These days, virtual crate-digging has largely replaced physical trawling through record bins for many people – me included. There are still amazing record shops (and new ones too – see my previous post on #RSD2024), but independent artists and labels have also found new ways of reaching listeners in the. past decade or so. Bandcamp, Soundcloud – even F**ebook – throw up new and interesting oddfinds. Online versions of traditional ‘high street’ record stores too.
One of these labels is Warm Agency – “an independent booking agency, record label and online record shop…” based in Poole in Dorset, UK. They put their money where their mouths are, supporting and publishing an interesting and varied roster of artists, as well as specialising in compilations and re-issues through its label, RE:WARM. It was one of those compilations that drew me in, and this is one of the oddfinds in this two-part post.
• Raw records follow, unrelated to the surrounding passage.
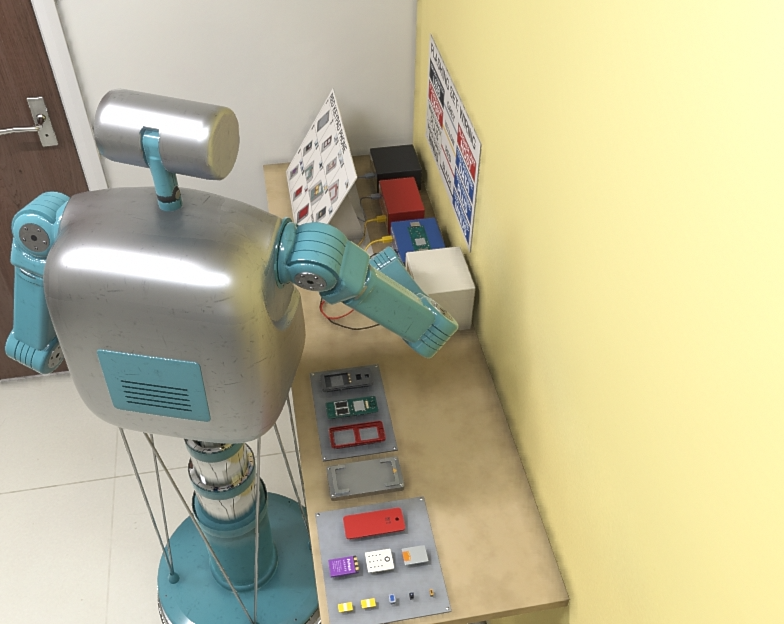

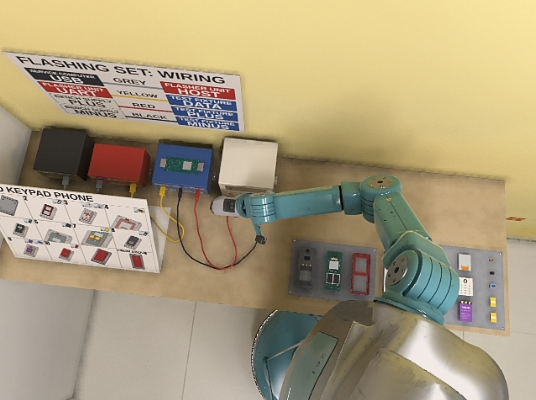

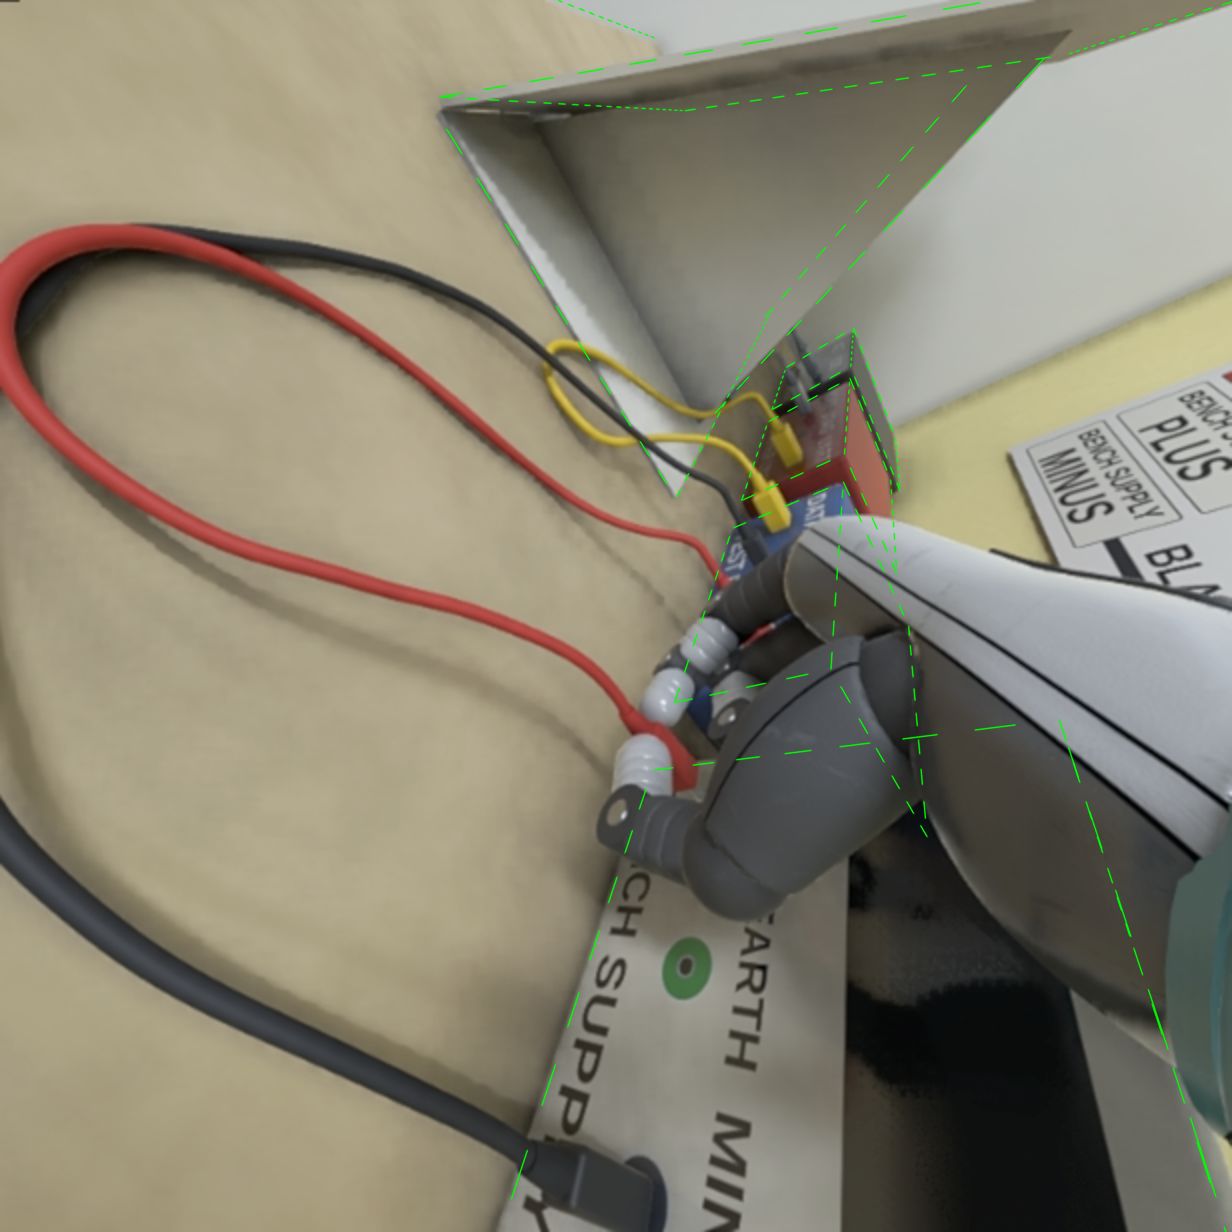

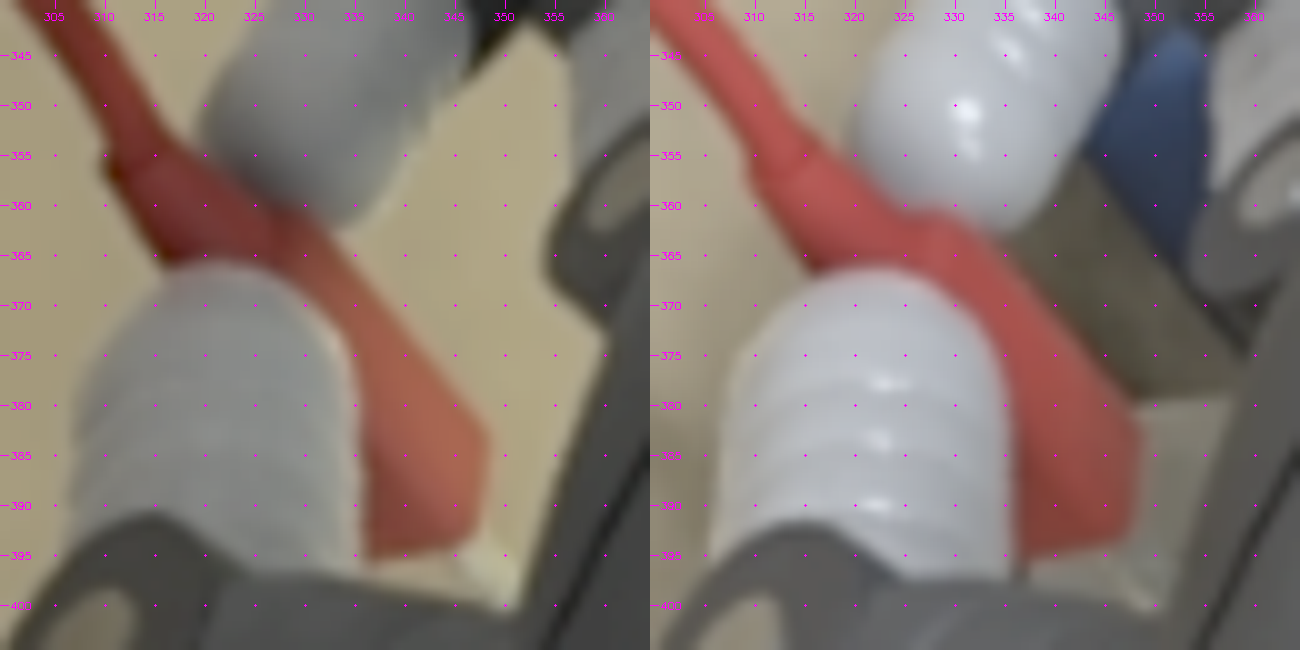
WARM is geeky, eclectic and committed to bringing gems to light that have been overlooked and/or forgotten. You can find Warm on Bandcamp, but they also have their own online shop (RS:WARM). I like it because has a the feel of an old-fashioned couple of record bins you might have found in the corner of a backstreet shop somewhere. You know, where all the records have those plastic sleeves on them, and the shop sells lots of other stuff too (dog-eared books, beanie hats, manga comics, second-hand clothes that smell of weed, boogie boards, pendants and crystals). In reality, their online shop carries old UK soul classics, books, T shirts, 12'' re-releases and brand new albums from artists on the WARM roster. And these oddfind compilations too, full of ‘new to you’ music. What more could you want?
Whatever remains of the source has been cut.